By RCC/Jane Russell — last modified May 09, 2018 03:11 PM
Here is a compilation of reports sent to the Royal Cruising Club Pilotage Foundation (RCCPF) on the situation at the various ports and anchorages in the Virgin Islands and Puerto Rico.

Published: 2018-05-09 00:00:00
Countries: Antigua & Barbuda , Aruba , British Virgin Islands , Puerto Rico , Spanish Virgin Islands , US Virgin Islands

These notes were sent to the RCC during 18th Mar-3rd May 2018 on the conditions they found on the islands in the aftermath of the latest hurricanes.

Northern Caribbean, Virgin Islands 1-Apr-18

In late February and March 2018, we headed north and west, visiting St Barts, the British and US Virgin Islands and Puerto Rico, all of which had been badly affected by hurricane Irma, then hurricane Maria arrived a week later.

BRITISH VIRGIN ISLANDS:

The damage is far reaching and devastating. While the locals are trying valiantly to get back to some level of normality, they seem to be still in shock in some places. Many scenes are chaotic. Several marinas no longer exist at all; others have managed to get going again and are running at about 25% capacity. Only a couple can offer a few slips with water and electricity. Pontoons lie submerged often tangled with wrecked and sunken boats; some pontoons are wedged beneath inverted catamarans. In places yacht masts stick up in marina channels and fairways. Inverted or half sunken catamarans were apparent wherever we went. In some of the marinas less affected, rows of heavily damaged charter yachts, mainly large catamarans, are lined up with large holes in the hull or with bows and quarters torn open and gunwales shredded.

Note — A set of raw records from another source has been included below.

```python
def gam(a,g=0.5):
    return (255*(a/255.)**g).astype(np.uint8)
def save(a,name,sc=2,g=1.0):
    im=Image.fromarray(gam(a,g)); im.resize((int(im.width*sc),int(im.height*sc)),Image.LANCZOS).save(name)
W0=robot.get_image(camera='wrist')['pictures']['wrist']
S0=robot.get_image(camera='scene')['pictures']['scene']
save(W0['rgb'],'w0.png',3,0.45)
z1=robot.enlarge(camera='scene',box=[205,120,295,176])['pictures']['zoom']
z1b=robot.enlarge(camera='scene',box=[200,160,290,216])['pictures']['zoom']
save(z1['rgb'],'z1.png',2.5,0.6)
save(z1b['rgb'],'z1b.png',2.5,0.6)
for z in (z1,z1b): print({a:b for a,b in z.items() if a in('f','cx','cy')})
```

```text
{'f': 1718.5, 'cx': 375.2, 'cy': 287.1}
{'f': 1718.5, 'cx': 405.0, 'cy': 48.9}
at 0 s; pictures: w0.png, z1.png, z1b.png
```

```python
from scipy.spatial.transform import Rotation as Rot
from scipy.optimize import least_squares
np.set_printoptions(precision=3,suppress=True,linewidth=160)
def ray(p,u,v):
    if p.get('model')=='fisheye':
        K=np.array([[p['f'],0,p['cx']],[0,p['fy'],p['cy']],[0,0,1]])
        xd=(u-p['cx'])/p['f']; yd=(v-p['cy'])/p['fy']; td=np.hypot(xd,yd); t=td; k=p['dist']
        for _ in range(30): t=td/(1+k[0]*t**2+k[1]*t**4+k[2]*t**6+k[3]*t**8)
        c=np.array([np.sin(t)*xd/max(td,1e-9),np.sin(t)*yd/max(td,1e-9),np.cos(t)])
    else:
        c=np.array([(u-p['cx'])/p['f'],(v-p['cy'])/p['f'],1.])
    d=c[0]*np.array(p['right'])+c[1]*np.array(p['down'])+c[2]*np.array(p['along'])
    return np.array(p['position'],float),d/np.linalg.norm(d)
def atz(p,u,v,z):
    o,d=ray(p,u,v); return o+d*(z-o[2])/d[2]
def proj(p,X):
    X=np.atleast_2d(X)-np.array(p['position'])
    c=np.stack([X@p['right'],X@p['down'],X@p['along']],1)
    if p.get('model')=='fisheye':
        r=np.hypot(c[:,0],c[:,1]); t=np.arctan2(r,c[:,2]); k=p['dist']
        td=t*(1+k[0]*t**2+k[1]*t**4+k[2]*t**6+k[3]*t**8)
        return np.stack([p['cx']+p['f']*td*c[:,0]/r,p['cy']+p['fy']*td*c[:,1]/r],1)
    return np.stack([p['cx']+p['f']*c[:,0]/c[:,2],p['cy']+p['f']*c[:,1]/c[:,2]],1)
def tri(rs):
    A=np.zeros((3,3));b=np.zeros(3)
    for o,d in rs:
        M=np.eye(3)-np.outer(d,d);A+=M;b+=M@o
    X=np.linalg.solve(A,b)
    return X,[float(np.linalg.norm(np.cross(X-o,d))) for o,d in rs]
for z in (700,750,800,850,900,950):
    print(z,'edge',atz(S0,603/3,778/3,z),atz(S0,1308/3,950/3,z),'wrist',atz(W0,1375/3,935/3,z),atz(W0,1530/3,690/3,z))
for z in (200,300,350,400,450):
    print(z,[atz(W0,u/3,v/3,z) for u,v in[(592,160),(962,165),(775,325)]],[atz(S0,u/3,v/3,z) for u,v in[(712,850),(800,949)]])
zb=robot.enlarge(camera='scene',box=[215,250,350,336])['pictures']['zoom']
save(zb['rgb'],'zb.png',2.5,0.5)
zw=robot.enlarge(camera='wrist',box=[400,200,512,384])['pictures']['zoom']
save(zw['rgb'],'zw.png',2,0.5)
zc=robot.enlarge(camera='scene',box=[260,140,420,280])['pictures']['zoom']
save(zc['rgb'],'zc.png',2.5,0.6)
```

Quite a few moorings have yachts that are afloat but have crumpled masts and are straddled by tangled rigging. On the beaches and shorelines there were countless wrecks. What looked like a couple of boats would turn out to be a dozen after a closer look. In other places rows of yachts and launches are lined up having been extracted from deep in the mud. We were told that many of the wrecks are uninsured and owned by people living in other countries who have not returned.

Some cleaning up is being done where boats have carried insurance and there are plans to repair some or to remove and recycle the wrecks. Apparently there is a method of grinding down fiberglass and incorporating it into concrete structures. We saw dozens of buckled masts stripped of rigging and piled up awaiting transportation. On shore, things are returning to normal, except that it seemed that hundreds of houses are uninhabitable. While missing roofs are commonplace, we also saw steel-framed buildings buckled and torn apart. The hillsides are dotted with roofs and sheets of iron and pieces of boats. Even the customs in some places are working from makeshift shelters or tents. Power wires lie along the road and many buildings are derelict. Other places seem totally normal with supermarkets, bakeries and marine shops carrying on as usual. A majority of cars have windows shattered by gravel and stones travelling at 150 knots, the speed of the wind.

We asked what was needed to help and aside from the usual comments about politicians not making things happen, the one thing everyone said was “PLEASE COME AND VISIT AND SPEND MONEY”. Whether it was the resorts struggling to rebuild and repair, cafes serving coffee and lunch, shops selling goods or beach bars satisfying thirsty patrons, they really want clients and customers so they can keep their businesses going.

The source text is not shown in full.